Chronic pain self-management programs improve physical function
Group and individual self-management training for chronic pain with a health educator helped to significantly improve physical and cognitive function among low-income patients, according to a study published in the Journal of General Internal Medicine.
“Although experts endorse nonpharmacologic interventions as first-line treatment for chronic pain management, low-income patients often lack access to these approaches,” Barbara J. Turner, MD, the James D. and Ona I. Dye Professor of Medicine at the University of Texas Health San Antonio, and colleagues wrote. “A practical chronic pain self-management program integrating components of a functional restoration program may offer a valuable resource for vulnerable populations.”
Turner and colleagues conducted a trial to investigate the effectiveness of two low-cost programs for providing pain management education and support to patients with limited access to resources. The researchers enrolled 111 low-income patients aged between 35 and 70 years who were taking opioids to manage chronic noncancer pain for more than 2 months.
They randomly assigned patients to either the clinic arm (n = 53) or the community arm (n = 58). In the clinic arm, patients attended monthly one-on-one meetings with a trained chronic pain health educator for 6 months. In the community arm, participants attended nine 1-hour group lectures with a trained health educator at a local library every 2 weeks for 3 months, then monthly for 3 months. The meetings for both arms offered the same information and demonstrations of physical therapy exercises.

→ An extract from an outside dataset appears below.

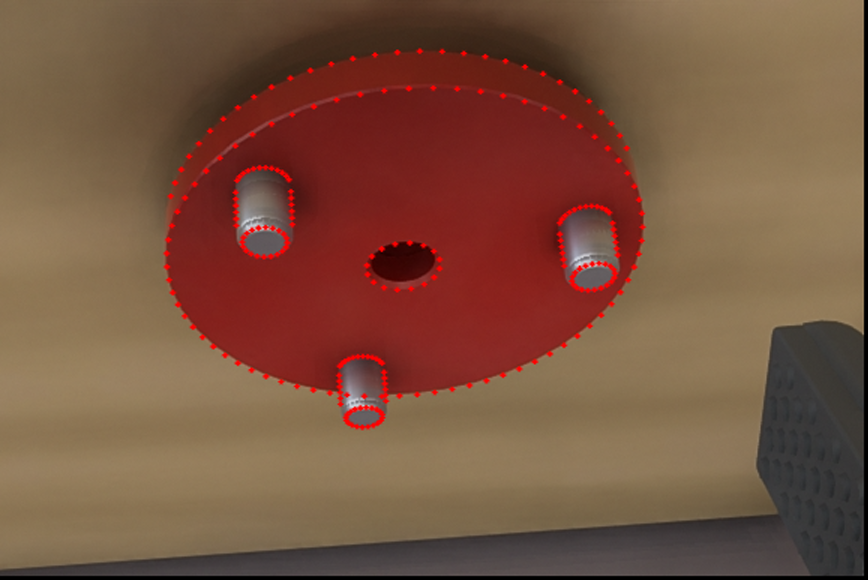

The researchers measured physical and cognitive function at baseline and 3 months and 6 months. They used several assessments, including the Five Times Sit-to-Stand Test, 6-Min Walk test, Borg Perceived Effort Test, 50-ft Speed Walk, SF-12 Physical Component Summary, Patient-Specific Functional Scale and Symbol–Digit Modalities Test.
Intention-to-treat analyses revealed that participants in both arms completed the Five Times Sit-to-Stand Test faster after 6 months and also had higher scores on the Borg Perceived Effort Test, Patient-Specific Functional Scale and Symbol–Digit Modalities Test.
Only patients in the clinic arm showed improvements in the 6-Min Walk test and SF-12 Physical Component Summary. Scores on the 50-ft Speed Walk test did not change for either arm during the study.
The researchers reported five falls, which could be regarded as adverse events.
“The success of this program may lie in providing subjects with training on multiple self-management methods, since no single nonpharmacologic intervention for chronic pain has shown a consistently large effect,” Turner and colleagues concluded.
“Our easily replicable self-management program may represent a promising resource to help low-income patients with chronic pain adopt a more proactive lifestyle to manage this debilitating disease,” they added. – by Alaina Tedesco
Disclosures: The authors report no relevant financial disclosures.